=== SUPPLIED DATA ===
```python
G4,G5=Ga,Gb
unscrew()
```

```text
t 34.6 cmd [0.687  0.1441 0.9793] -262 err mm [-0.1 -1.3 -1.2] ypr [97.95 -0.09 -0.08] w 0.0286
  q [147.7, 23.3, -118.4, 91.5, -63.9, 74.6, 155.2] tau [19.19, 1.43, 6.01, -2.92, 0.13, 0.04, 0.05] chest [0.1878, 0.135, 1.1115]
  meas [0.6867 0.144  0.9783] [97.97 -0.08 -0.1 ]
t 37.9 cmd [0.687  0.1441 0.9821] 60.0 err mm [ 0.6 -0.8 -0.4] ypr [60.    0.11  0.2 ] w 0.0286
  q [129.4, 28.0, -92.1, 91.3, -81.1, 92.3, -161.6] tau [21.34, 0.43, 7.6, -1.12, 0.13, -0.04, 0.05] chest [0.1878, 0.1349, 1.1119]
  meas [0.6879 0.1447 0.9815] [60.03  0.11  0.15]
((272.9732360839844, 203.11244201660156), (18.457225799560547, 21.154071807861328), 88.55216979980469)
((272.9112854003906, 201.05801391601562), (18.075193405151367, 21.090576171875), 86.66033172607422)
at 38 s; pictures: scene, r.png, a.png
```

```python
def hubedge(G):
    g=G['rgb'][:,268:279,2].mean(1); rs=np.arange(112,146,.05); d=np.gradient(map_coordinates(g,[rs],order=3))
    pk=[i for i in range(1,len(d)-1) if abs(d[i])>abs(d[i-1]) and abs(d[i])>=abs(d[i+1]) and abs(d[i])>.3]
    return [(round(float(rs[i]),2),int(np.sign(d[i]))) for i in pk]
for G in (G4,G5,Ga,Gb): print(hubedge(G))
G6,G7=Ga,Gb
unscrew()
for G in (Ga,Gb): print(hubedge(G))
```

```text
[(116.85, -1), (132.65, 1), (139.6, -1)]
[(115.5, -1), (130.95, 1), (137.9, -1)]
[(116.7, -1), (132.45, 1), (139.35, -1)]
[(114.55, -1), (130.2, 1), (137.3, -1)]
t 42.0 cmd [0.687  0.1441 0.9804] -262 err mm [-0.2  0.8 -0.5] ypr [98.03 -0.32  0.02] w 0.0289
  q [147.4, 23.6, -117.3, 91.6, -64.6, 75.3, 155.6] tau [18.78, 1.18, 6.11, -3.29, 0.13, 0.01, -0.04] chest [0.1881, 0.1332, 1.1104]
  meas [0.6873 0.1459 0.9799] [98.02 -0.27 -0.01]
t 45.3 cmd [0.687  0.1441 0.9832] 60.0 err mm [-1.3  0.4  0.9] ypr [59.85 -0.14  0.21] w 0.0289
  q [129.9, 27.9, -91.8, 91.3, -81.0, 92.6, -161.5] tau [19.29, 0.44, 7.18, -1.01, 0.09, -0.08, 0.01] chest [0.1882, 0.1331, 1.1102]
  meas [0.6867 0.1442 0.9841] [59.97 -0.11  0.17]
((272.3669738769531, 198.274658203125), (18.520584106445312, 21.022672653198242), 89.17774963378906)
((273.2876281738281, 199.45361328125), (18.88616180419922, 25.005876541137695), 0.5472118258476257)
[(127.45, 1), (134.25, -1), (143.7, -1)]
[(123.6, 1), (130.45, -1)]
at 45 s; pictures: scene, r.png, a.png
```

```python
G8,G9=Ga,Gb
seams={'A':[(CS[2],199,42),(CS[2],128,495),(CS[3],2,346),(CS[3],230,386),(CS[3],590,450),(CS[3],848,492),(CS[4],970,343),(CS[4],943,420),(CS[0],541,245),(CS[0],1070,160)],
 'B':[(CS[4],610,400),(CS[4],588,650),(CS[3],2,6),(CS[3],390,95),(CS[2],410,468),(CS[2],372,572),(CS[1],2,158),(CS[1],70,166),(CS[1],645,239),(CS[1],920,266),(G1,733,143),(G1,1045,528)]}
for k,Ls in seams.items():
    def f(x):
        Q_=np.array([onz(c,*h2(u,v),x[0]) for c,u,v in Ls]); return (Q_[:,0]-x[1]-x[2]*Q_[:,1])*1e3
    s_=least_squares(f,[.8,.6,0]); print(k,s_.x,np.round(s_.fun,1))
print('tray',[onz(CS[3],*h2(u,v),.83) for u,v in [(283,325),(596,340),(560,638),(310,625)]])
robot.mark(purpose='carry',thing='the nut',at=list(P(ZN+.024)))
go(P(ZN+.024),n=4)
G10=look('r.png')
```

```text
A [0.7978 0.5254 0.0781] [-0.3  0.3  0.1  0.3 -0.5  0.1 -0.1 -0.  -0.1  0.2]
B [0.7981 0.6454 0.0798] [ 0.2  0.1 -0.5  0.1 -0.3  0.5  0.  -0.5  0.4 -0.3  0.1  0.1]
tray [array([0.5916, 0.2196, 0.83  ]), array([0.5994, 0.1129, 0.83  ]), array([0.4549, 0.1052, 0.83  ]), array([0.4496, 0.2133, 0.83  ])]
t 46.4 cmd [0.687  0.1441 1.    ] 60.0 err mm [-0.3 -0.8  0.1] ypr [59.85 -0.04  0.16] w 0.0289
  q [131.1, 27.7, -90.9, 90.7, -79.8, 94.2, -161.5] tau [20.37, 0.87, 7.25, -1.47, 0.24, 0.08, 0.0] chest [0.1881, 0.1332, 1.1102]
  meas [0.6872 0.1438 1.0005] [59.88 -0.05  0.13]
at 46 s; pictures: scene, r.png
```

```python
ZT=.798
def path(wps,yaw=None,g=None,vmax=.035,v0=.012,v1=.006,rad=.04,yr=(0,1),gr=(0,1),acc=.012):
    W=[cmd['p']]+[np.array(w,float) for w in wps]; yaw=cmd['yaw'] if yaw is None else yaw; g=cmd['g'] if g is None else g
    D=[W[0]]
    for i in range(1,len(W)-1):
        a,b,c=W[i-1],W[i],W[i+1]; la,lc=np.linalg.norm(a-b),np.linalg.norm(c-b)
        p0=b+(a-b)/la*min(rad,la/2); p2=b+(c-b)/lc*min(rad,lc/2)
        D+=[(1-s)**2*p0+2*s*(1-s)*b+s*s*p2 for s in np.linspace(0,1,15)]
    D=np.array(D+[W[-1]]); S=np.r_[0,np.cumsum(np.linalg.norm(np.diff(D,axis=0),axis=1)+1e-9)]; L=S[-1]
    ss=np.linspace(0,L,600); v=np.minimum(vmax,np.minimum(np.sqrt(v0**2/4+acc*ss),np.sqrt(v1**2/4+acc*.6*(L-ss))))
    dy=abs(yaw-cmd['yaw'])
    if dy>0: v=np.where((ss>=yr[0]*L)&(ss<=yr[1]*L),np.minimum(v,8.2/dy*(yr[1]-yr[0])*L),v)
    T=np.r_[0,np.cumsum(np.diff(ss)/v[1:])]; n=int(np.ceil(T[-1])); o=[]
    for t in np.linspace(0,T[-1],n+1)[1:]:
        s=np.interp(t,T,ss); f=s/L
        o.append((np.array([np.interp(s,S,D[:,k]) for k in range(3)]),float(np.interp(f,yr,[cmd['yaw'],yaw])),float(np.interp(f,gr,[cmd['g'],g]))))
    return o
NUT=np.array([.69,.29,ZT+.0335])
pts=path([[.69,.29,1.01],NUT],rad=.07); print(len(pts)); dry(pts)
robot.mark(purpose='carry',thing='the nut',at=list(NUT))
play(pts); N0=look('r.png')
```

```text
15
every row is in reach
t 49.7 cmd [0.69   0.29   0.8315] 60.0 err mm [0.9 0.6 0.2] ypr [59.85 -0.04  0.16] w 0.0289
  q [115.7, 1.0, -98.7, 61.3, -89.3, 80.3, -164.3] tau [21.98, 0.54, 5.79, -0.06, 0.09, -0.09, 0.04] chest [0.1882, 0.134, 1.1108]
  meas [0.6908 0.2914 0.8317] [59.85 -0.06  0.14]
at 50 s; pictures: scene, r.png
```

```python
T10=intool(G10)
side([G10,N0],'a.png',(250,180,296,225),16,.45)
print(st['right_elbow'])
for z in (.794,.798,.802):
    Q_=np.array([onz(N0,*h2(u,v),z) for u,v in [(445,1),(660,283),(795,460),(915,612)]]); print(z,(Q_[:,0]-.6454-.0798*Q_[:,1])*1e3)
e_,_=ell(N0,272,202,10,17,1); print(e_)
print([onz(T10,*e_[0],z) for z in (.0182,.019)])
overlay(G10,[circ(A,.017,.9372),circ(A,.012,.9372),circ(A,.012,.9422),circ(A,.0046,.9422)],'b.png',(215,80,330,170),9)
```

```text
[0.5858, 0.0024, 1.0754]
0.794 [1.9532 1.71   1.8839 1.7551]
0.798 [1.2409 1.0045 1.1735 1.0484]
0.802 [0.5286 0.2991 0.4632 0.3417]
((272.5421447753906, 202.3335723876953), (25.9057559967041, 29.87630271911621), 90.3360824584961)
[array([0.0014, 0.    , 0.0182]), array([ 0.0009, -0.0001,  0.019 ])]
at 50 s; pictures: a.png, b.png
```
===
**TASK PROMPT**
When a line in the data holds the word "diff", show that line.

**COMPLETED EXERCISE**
    D=np.array(D+[W[-1]]); S=np.r_[0,np.cumsum(np.linalg.norm(np.diff(D,axis=0),axis=1)+1e-9)]; L=S[-1]
    T=np.r_[0,np.cumsum(np.diff(ss)/v[1:])]; n=int(np.ceil(T[-1])); o=[]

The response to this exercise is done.